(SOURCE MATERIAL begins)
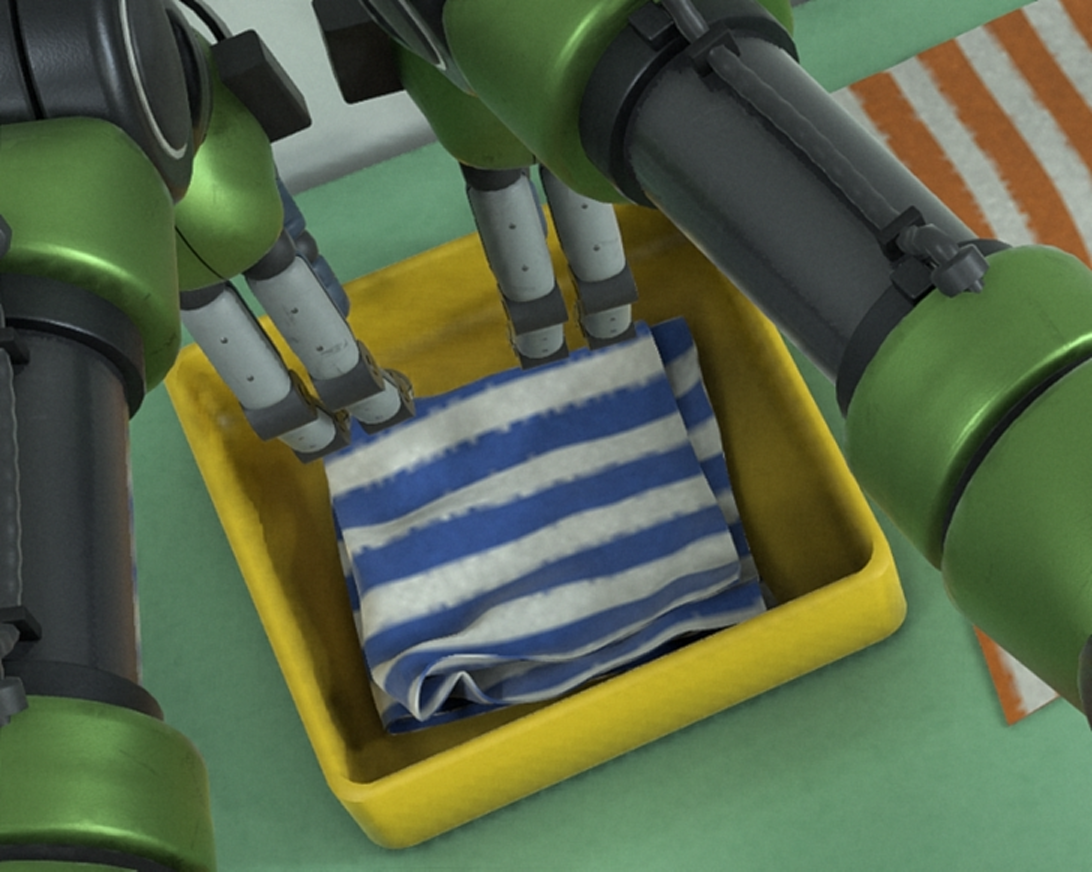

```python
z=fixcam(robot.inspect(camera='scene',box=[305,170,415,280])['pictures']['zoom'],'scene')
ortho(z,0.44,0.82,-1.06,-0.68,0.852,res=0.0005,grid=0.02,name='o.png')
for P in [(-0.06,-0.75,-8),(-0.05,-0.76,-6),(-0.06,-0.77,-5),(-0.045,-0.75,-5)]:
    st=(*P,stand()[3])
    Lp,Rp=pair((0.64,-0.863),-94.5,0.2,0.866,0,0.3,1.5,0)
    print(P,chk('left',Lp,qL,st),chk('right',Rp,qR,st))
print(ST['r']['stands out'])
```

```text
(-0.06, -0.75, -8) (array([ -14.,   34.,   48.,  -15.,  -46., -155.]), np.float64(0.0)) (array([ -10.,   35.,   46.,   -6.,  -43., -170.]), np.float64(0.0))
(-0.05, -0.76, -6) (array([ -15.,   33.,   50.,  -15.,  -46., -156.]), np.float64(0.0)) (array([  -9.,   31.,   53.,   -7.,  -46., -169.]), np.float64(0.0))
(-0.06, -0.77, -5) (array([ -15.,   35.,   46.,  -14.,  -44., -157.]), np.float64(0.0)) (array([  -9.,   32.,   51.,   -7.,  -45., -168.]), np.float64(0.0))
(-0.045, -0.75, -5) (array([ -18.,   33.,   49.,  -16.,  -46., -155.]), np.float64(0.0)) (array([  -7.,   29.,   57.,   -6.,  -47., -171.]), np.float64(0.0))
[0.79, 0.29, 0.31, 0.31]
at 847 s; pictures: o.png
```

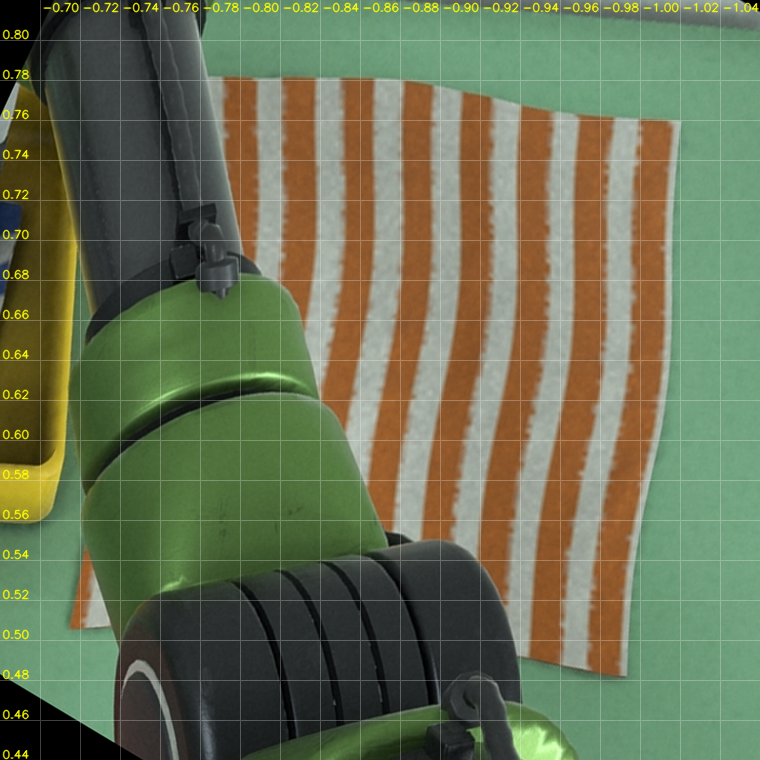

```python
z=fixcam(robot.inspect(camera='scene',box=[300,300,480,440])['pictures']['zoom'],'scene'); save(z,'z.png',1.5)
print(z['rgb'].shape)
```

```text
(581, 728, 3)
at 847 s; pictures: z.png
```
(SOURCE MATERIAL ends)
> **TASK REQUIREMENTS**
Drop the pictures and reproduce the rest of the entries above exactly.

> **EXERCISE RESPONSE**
```python
z=fixcam(robot.inspect(camera='scene',box=[305,170,415,280])['pictures']['zoom'],'scene')
ortho(z,0.44,0.82,-1.06,-0.68,0.852,res=0.0005,grid=0.02,name='o.png')
for P in [(-0.06,-0.75,-8),(-0.05,-0.76,-6),(-0.06,-0.77,-5),(-0.045,-0.75,-5)]:
    st=(*P,stand()[3])
    Lp,Rp=pair((0.64,-0.863),-94.5,0.2,0.866,0,0.3,1.5,0)
    print(P,chk('left',Lp,qL,st),chk('right',Rp,qR,st))
print(ST['r']['stands out'])
```

```text
(-0.06, -0.75, -8) (array([ -14.,   34.,   48.,  -15.,  -46., -155.]), np.float64(0.0)) (array([ -10.,   35.,   46.,   -6.,  -43., -170.]), np.float64(0.0))
(-0.05, -0.76, -6) (array([ -15.,   33.,   50.,  -15.,  -46., -156.]), np.float64(0.0)) (array([  -9.,   31.,   53.,   -7.,  -46., -169.]), np.float64(0.0))
(-0.06, -0.77, -5) (array([ -15.,   35.,   46.,  -14.,  -44., -157.]), np.float64(0.0)) (array([  -9.,   32.,   51.,   -7.,  -45., -168.]), np.float64(0.0))
(-0.045, -0.75, -5) (array([ -18.,   33.,   49.,  -16.,  -46., -155.]), np.float64(0.0)) (array([  -7.,   29.,   57.,   -6.,  -47., -171.]), np.float64(0.0))
[0.79, 0.29, 0.31, 0.31]
at 847 s; pictures: o.png
```


```python
z=fixcam(robot.inspect(camera='scene',box=[300,300,480,440])['pictures']['zoom'],'scene'); save(z,'z.png',1.5)
print(z['rgb'].shape)
```

```text
(581, 728, 3)
at 847 s; pictures: z.png
```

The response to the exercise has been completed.